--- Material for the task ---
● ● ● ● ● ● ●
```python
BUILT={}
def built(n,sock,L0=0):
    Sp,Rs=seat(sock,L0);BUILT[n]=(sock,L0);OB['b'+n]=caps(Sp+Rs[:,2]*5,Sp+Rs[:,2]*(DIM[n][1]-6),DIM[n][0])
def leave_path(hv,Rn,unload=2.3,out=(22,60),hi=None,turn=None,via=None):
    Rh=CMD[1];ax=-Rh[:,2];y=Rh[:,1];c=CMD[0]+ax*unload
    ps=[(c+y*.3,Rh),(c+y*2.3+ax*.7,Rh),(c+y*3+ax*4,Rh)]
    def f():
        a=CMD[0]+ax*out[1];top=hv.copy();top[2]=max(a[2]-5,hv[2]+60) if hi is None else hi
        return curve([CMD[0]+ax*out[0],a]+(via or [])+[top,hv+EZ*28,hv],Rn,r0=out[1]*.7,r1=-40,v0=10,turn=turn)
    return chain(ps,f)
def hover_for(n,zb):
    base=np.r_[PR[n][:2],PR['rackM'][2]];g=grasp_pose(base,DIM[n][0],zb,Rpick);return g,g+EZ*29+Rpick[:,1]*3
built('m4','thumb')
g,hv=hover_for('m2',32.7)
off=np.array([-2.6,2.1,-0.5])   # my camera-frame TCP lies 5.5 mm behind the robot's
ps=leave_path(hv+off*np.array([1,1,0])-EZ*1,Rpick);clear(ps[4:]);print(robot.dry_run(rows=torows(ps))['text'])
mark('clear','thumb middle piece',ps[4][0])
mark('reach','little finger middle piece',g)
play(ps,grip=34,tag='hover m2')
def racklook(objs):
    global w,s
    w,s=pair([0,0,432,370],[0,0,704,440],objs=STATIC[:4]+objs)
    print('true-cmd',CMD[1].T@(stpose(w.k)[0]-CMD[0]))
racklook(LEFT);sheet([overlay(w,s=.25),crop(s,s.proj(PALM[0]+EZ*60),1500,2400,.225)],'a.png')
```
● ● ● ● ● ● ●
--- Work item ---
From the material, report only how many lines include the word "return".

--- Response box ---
3